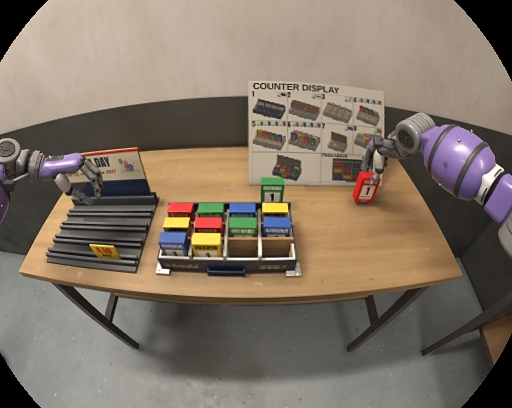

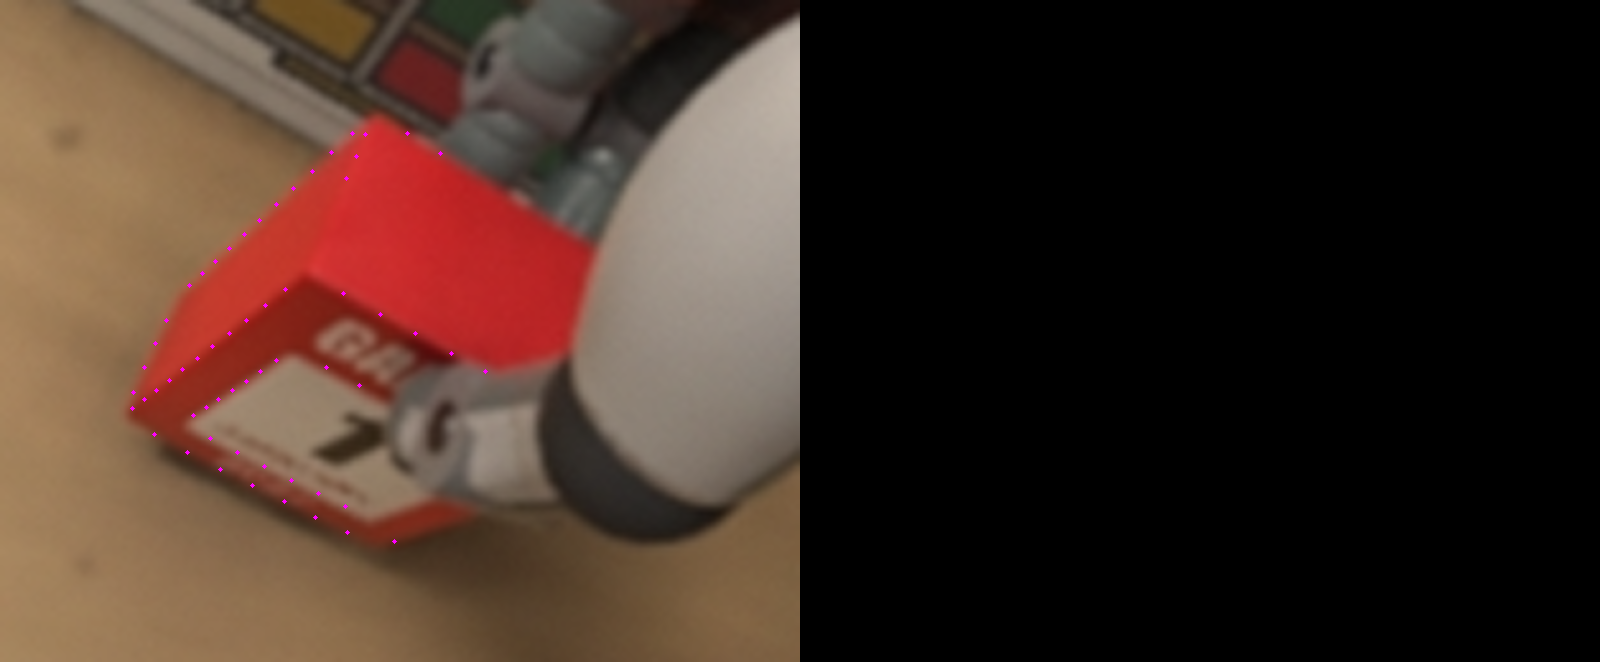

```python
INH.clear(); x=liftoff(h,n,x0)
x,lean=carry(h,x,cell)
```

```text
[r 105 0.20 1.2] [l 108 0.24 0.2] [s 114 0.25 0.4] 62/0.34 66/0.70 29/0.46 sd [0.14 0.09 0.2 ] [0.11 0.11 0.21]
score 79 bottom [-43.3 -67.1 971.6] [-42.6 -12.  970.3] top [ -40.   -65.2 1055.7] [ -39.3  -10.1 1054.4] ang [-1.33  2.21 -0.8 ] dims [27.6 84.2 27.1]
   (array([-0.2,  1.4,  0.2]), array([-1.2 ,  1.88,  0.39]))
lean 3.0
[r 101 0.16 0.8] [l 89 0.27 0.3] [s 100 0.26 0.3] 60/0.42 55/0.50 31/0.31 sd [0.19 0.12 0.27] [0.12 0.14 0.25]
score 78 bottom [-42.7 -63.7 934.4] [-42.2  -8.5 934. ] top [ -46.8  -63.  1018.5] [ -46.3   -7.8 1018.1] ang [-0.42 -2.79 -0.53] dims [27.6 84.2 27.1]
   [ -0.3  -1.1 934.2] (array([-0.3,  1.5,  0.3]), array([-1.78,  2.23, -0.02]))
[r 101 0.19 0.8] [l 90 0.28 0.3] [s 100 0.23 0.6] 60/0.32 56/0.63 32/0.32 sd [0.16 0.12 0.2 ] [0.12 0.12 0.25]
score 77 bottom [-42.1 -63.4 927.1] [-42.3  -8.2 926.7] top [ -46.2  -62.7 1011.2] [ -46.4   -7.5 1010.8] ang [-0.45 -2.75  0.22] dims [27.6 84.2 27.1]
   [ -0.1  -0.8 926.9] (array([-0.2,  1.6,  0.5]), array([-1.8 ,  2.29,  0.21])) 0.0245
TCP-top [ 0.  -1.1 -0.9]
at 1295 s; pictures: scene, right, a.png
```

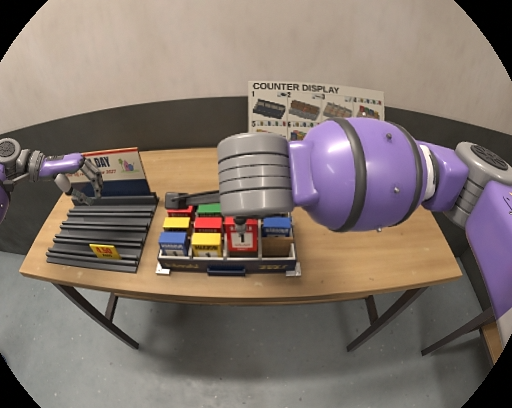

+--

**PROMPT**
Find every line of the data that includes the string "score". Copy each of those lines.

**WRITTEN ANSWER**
score 79 bottom [-43.3 -67.1 971.6] [-42.6 -12.  970.3] top [ -40.   -65.2 1055.7] [ -39.3  -10.1 1054.4] ang [-1.33  2.21 -0.8 ] dims [27.6 84.2 27.1]
score 78 bottom [-42.7 -63.7 934.4] [-42.2  -8.5 934. ] top [ -46.8  -63.  1018.5] [ -46.3   -7.8 1018.1] ang [-0.42 -2.79 -0.53] dims [27.6 84.2 27.1]
score 77 bottom [-42.1 -63.4 927.1] [-42.3  -8.2 926.7] top [ -46.2  -62.7 1011.2] [ -46.4   -7.5 1010.8] ang [-0.45 -2.75  0.22] dims [27.6 84.2 27.1]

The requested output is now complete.